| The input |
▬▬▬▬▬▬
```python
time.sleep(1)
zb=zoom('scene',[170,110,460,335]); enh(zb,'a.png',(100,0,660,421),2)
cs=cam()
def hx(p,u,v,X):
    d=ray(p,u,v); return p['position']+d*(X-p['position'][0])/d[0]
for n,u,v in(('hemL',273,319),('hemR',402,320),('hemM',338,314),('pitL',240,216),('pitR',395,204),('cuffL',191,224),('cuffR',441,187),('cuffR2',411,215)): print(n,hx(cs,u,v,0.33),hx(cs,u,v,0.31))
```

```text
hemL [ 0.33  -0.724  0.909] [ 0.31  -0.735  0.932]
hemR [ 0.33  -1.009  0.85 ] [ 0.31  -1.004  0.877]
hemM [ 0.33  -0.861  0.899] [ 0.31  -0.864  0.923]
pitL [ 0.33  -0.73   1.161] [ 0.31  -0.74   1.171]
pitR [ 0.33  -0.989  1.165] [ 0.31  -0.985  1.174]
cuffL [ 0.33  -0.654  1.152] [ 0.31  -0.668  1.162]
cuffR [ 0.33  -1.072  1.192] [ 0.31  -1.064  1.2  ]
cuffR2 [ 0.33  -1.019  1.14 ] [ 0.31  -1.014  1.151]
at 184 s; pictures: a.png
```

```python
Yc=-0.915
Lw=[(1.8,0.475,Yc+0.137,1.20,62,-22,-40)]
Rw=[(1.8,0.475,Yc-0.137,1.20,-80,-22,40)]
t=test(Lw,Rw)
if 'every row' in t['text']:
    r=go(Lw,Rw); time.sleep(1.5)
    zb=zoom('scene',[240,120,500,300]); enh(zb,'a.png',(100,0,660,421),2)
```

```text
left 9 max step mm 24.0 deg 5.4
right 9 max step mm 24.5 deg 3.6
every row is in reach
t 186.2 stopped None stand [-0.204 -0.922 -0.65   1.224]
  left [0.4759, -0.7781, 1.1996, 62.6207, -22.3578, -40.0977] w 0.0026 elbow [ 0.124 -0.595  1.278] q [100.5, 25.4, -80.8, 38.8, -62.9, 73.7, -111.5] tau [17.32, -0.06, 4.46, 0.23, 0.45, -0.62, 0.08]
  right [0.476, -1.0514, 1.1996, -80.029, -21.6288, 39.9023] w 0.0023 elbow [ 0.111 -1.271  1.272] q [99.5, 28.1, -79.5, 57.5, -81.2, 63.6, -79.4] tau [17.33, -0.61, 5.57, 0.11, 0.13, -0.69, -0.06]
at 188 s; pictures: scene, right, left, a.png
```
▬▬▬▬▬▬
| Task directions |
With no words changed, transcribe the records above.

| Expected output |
```python
time.sleep(1)
zb=zoom('scene',[170,110,460,335]); enh(zb,'a.png',(100,0,660,421),2)
cs=cam()
def hx(p,u,v,X):
    d=ray(p,u,v); return p['position']+d*(X-p['position'][0])/d[0]
for n,u,v in(('hemL',273,319),('hemR',402,320),('hemM',338,314),('pitL',240,216),('pitR',395,204),('cuffL',191,224),('cuffR',441,187),('cuffR2',411,215)): print(n,hx(cs,u,v,0.33),hx(cs,u,v,0.31))
```

```text
hemL [ 0.33  -0.724  0.909] [ 0.31  -0.735  0.932]
hemR [ 0.33  -1.009  0.85 ] [ 0.31  -1.004  0.877]
hemM [ 0.33  -0.861  0.899] [ 0.31  -0.864  0.923]
pitL [ 0.33  -0.73   1.161] [ 0.31  -0.74   1.171]
pitR [ 0.33  -0.989  1.165] [ 0.31  -0.985  1.174]
cuffL [ 0.33  -0.654  1.152] [ 0.31  -0.668  1.162]
cuffR [ 0.33  -1.072  1.192] [ 0.31  -1.064  1.2  ]
cuffR2 [ 0.33  -1.019  1.14 ] [ 0.31  -1.014  1.151]
at 184 s; pictures: a.png
```

```python
Yc=-0.915
Lw=[(1.8,0.475,Yc+0.137,1.20,62,-22,-40)]
Rw=[(1.8,0.475,Yc-0.137,1.20,-80,-22,40)]
t=test(Lw,Rw)
if 'every row' in t['text']:
    r=go(Lw,Rw); time.sleep(1.5)
    zb=zoom('scene',[240,120,500,300]); enh(zb,'a.png',(100,0,660,421),2)
```

```text
left 9 max step mm 24.0 deg 5.4
right 9 max step mm 24.5 deg 3.6
every row is in reach
t 186.2 stopped None stand [-0.204 -0.922 -0.65   1.224]
  left [0.4759, -0.7781, 1.1996, 62.6207, -22.3578, -40.0977] w 0.0026 elbow [ 0.124 -0.595  1.278] q [100.5, 25.4, -80.8, 38.8, -62.9, 73.7, -111.5] tau [17.32, -0.06, 4.46, 0.23, 0.45, -0.62, 0.08]
  right [0.476, -1.0514, 1.1996, -80.029, -21.6288, 39.9023] w 0.0023 elbow [ 0.111 -1.271  1.272] q [99.5, 28.1, -79.5, 57.5, -81.2, 63.6, -79.4] tau [17.33, -0.61, 5.57, 0.11, 0.13, -0.69, -0.06]
at 188 s; pictures: scene, right, left, a.png
```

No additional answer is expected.